A Optiv saiu quase que totalmente da cena da indústria de hacking após a série de fusões e aquisições, mas a rede de ex-funcionários da Accuvant é forte, e ainda está trabalhando em exploits. Dois funcionários de alto nível fundaram a Grayshift, uma empresa de hackers de iPhone conhecida por suas habilidades em desbloquear dispositivos.
A Accuvant vendeu exploits de hacking para vários clientes nos governos e no setor privado, incluindo os Estados Unidos e seus aliados. E, conforme descobriu a MIT Technology Review americana, esse exploit exato do iMessage também foi vendido simultaneamente para vários outros clientes.
Falhas do iMessage
O exploit do iMessage é uma das várias falhas críticas no aplicativo de mensagens que foram descobertas e exploradas nos últimos anos. Uma atualização de 2020 para o sistema operacional do iPhone foi desenvolvida com uma reconstrução completa da segurança do iMessage em uma tentativa de torná-lo mais difícil de atacar.
O novo recurso de segurança, chamado BlastDoor, isola o aplicativo do resto do iPhone e torna mais difícil o acesso à memória do iMessage, a principal maneira pela qual os invasores conseguiram assumir o controle do telefone de um alvo.

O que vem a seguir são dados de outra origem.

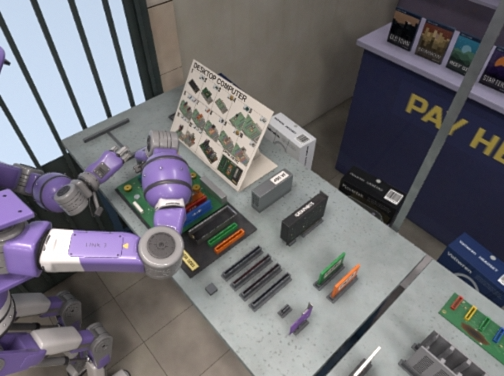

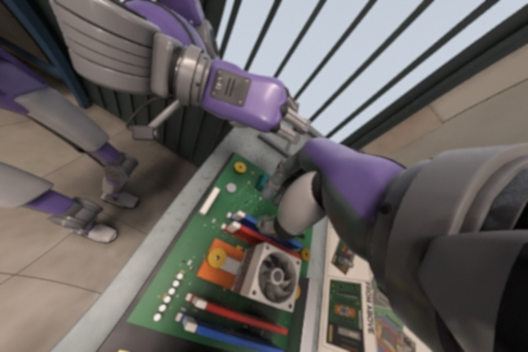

O iMessage é o principal alvo dos hackers, por um bom motivo. O aplicativo é incluído por padrão em todos os dispositivos Apple. Ele aceita mensagens de qualquer pessoa que saiba seu número. Não há como desinstalá-lo, não há como inspecioná-lo em busca de coisas suspeitas, nada que um usuário possa fazer para se defender contra esse tipo de ameaça além de baixar todas as atualizações de segurança da Apple o mais rápido possível.
O BlastDoor tornou a exploração das vulnerabilidades do iMessage mais difícil, mas o aplicativo ainda é um alvo favorito dos hackers. No dia 13 de setembro, a Apple divulgou um exploit que a empresa israelense de spyware, a NSO Group, teria usado para driblar as proteções do BlastDoor e assumir o controle do iPhone por meio de uma falha diferente no iMessage. A Apple se recusou a comentar.